For the first constraint, as you already observed, $\sqrt{X_1^2 + 2X_2^2 + X_1 X_2 - 2X_1 + 1} = \sqrt{ (X_1 + 0.5X_2)^2 + (X_2 - 1)^2 + (\sqrt{3/4} X_2)^2 }$. Going one step further, this expression equals $\Big\| \begin{pmatrix} X_1 + 0.5X_2\\ X_2 - 1\\ \sqrt{3/4} X_2 \end{pmatrix} \Big\|$. So the constraint $\sqrt{X_1^2 + 2X_2^2 + X_1 X_2 - 2X_2 + 1} - X_2 \leq t$ is equivalent to $\Big\| \begin{pmatrix} X_1 + 0.5X_2\\ X_2 - 1\\ \sqrt{3/4} X_2 \end{pmatrix} \Big\| \leq X_2 + t$. It is of the form $\|AY + b\| \leq c^T Y + d$, where $A = \begin{pmatrix} 1 & 0.5 & 0\\ 0 & 1 & 0\\ 0 & \sqrt{3/4} & 0 \end{pmatrix}$, $b = \begin{pmatrix} 0\\ -1\\ 0 \end{pmatrix}$, $c = \begin{pmatrix} 0\\ 1\\ 1 \end{pmatrix}$, $d = 0$.

For the second constraint $X_1^2 - 4X_2 \leq 3$, write it as $X_1^2 \leq 4X_2 + 3$. To turn it into the form $\|AY + b\| \leq c^T Y + d$, we use the following trick (see https://inst.eecs.berkeley.edu/~ee127/sp21/livebook/l_socp_soc.html):

Basically, if $\mathbf{w} \in \mathbb{R}^n$, $u, v \in \mathbb{R}$, then $\mathbf{w}^T \mathbf{w} \leq uv, u \geq 0, v \geq 0$ $\Leftrightarrow \Big\|\begin{pmatrix} 2\mathbf{w}\\ u - v \end{pmatrix}\Big\| \leq u + v$. You can verify the equivalence by directly squaring both sides.

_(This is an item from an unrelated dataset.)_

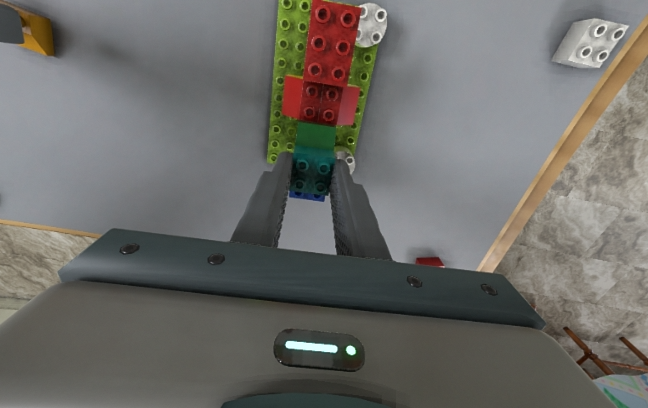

In our case, $\mathbf{w} = X_1$, $u = 4X_2 + 3$, $v = 1$. So constraint $X_1^2 \leq 4X_2 + 3$ is equivalent to $\Big\| \begin{pmatrix} 2X_1\\ 4X_2 + 3 - 1 \end{pmatrix} \Big\| \leq 4X_2 + 3 + 1$. Now this constraint is in the form $\|AY + b\| \leq c^T Y + d$. Here, $A = \begin{pmatrix} 2 & 0 & 0\\ 0 & 4 & 0\\ \end{pmatrix}$, $b = \begin{pmatrix} 0\\ 2 \end{pmatrix}$, $c = \begin{pmatrix} 0\\ 4\\ 0 \end{pmatrix}$, $d = 4$.

Let me know if this fully answers your question.